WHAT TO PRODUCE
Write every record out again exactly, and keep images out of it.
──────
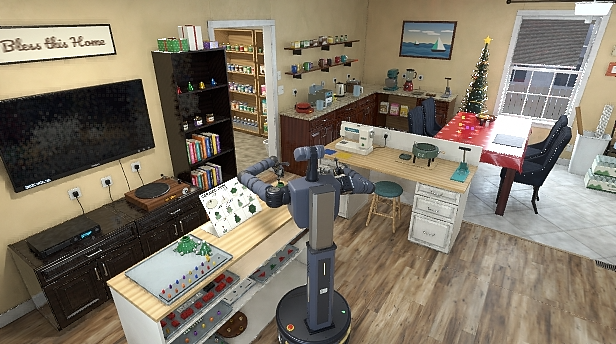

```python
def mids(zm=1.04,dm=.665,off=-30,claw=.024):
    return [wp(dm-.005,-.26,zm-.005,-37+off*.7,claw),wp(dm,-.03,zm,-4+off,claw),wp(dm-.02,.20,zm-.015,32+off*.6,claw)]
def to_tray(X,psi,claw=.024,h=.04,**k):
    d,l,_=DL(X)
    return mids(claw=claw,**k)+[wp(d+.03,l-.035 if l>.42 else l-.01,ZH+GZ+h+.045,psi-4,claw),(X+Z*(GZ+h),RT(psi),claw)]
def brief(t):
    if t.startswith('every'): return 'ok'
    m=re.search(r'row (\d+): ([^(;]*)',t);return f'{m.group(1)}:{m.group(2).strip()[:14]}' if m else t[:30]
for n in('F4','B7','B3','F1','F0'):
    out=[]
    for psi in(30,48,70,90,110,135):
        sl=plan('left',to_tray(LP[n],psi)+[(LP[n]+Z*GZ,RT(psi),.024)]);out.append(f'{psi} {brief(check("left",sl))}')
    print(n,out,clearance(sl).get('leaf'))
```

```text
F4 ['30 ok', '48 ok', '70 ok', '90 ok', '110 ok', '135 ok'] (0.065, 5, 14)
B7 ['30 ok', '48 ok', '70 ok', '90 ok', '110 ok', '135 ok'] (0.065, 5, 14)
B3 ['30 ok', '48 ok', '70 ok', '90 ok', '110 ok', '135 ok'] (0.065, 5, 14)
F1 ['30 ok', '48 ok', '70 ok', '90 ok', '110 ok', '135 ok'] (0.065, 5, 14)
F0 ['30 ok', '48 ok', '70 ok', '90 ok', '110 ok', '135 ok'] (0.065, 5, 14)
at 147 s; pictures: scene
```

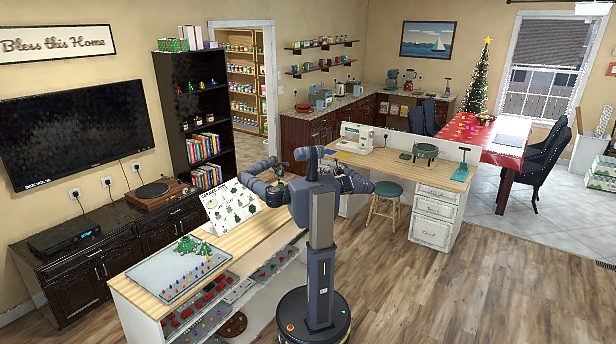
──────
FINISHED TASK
```python
def mids(zm=1.04,dm=.665,off=-30,claw=.024):
    return [wp(dm-.005,-.26,zm-.005,-37+off*.7,claw),wp(dm,-.03,zm,-4+off,claw),wp(dm-.02,.20,zm-.015,32+off*.6,claw)]
def to_tray(X,psi,claw=.024,h=.04,**k):
    d,l,_=DL(X)
    return mids(claw=claw,**k)+[wp(d+.03,l-.035 if l>.42 else l-.01,ZH+GZ+h+.045,psi-4,claw),(X+Z*(GZ+h),RT(psi),claw)]
def brief(t):
    if t.startswith('every'): return 'ok'
    m=re.search(r'row (\d+): ([^(;]*)',t);return f'{m.group(1)}:{m.group(2).strip()[:14]}' if m else t[:30]
for n in('F4','B7','B3','F1','F0'):
    out=[]
    for psi in(30,48,70,90,110,135):
        sl=plan('left',to_tray(LP[n],psi)+[(LP[n]+Z*GZ,RT(psi),.024)]);out.append(f'{psi} {brief(check("left",sl))}')
    print(n,out,clearance(sl).get('leaf'))
```

```text
F4 ['30 ok', '48 ok', '70 ok', '90 ok', '110 ok', '135 ok'] (0.065, 5, 14)
B7 ['30 ok', '48 ok', '70 ok', '90 ok', '110 ok', '135 ok'] (0.065, 5, 14)
B3 ['30 ok', '48 ok', '70 ok', '90 ok', '110 ok', '135 ok'] (0.065, 5, 14)
F1 ['30 ok', '48 ok', '70 ok', '90 ok', '110 ok', '135 ok'] (0.065, 5, 14)
F0 ['30 ok', '48 ok', '70 ok', '90 ok', '110 ok', '135 ok'] (0.065, 5, 14)
at 147 s; pictures: scene
```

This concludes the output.